Dari Namanya pun sudah bisa kita ketahui, "social media" yang mengandung kata "social" berarti banyak orang. Banyak orang, banyak cara berpikir dan cara menanggapi. Â Â
Tidak hanya di Tik Tok, namun di platform lain juga banyak yang menyebarkan infromasi yang kurang valid kebenarannya, sehingga menjadi hoax dan ujaran kebencian. Yang perlu diperbaiki agar produksi konten lebih sehat ialah, memperbaiki minat baca, dan cara berpikir.
Pelecehan seksual juga sangat marak terjadi di media social. Tidak dengan menyentuh, ataupun memperkosa secara langsung. Namun, hanya dengan menulis kalimat kalimat yang tidak pantas itu sudah termasuk ke dalam pelecehan seksual.
Tidak semua pengguna social media memiliki etika dasar dalam bermedia social. Saat ini, bagi mereka yang tidak menyukasi seseorang, mereka akan mulai "menyindir" orang lain yang mereka tidak sukai. Padahal, hal tersebut tidak perlu dilakukan.
Banyak ditemukan pengguna social media yang masih dibawah umur, ketika mereka melihat konten sejenis tersebut, maka tanpa piker panjang mereka akan mengikuti cara bermedia social "sindiran" tersebut.
Dengan begitu, semakin lama media social tidak sehat bagi mental. Akan terbentuk mental "jago ketikan doang", "mental sosmed", ataupun sejenisnya. Dengan intensitas penggunaan media social yang terbilang tinggi, dapat menyebabkan pola piker yang berbeda.
Pentingnya kecerdasan dan kehati-hatian dalam menggunakan media social. Apabila belum memasuki usia untuk bermedia social, lebih baik jangan memaksakan untuk mendaftar akun media social.

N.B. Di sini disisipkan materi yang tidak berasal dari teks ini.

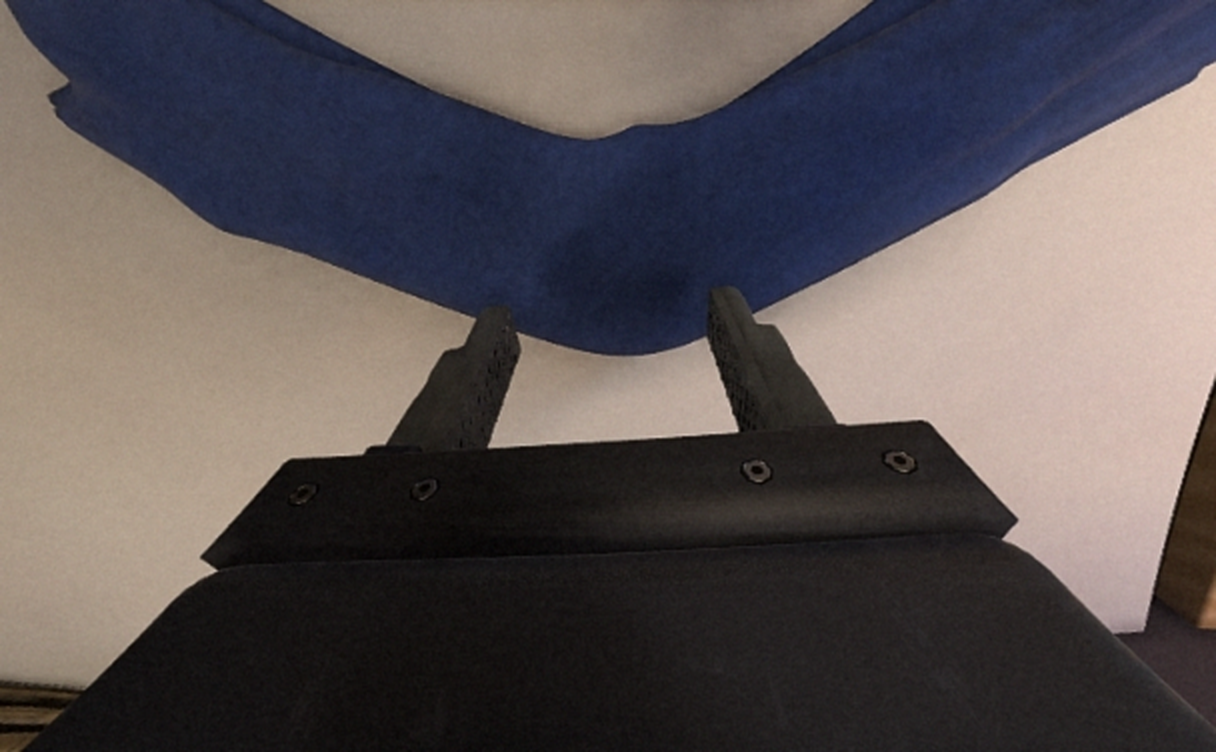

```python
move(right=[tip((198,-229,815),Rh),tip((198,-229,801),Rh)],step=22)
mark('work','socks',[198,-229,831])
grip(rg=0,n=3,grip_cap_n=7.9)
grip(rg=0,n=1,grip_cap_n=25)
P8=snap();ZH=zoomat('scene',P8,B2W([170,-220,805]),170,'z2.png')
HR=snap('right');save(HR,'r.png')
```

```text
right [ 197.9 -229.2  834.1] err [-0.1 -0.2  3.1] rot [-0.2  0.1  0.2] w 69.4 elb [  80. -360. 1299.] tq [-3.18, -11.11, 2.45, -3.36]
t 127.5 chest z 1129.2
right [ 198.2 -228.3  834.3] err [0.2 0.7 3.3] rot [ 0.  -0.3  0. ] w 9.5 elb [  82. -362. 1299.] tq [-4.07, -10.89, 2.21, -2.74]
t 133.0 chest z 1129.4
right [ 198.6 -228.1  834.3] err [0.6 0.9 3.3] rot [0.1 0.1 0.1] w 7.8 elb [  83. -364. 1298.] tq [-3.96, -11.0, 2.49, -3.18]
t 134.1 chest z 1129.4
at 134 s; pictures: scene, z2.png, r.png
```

Usia juga mempengarhui kualitas konten. Namun tidak sepenuhnya. Usia 7-15 tahun masih tergolong sangat anak anak. usia remaja memiliki pemikiran sendiri, dan sulit terbantahkan. Keinginan dan pikiran mereka yakin bahwa apa yang mereka unggah, memang benar adanya tanpa berpikir lebih jauh.
Apa yang perlu diperbaiki dalam conten creations? Yang pertama ialah minat membaca. Kebanyakan konten yang tidak sehat, berawal dari kurangnya minat membaca.

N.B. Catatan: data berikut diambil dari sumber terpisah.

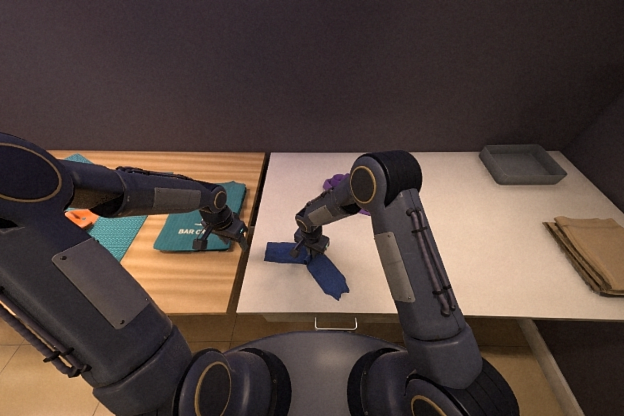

Berbagai survei menunjukkan hasil yang kurang menggembirakan. Survei Progamme for International Student Assessment (PISA) pada 2015 misalnya, memosisikan Indonesia berada di urutan ke-64 dari 72 negara. Selama kurun waktu 2012 -- 2015, skor PISA untuk membaca hanya naik 1 poin dari 396 menjadi 397, sedangkan untuk sains naik dari 382 menjadi 403, dan skor matematika naik dari 375 menjadi 386. Hasil tes tersebut menunjukkan bahwa kemampuan memahami dan keterampilan menggunakan bahan-bahan bacaan, khususnya teks dokumen, pada anak-anak Indonesia usia 9 -- 14 tahun berada di peringkat sepuluh terbawah. (Panduan GLN 2017, Kemdikbud)
Berdasarkan data dari Kemendikbud di atas, anak berusia 7 tahun sudah diberi kebebasan oleh orang tua untuk menggunakan ponsel secara bebas. Tanpa disadari, usia anak-anak juga mempengaruhi sehat atau tidaknya kualitas konten.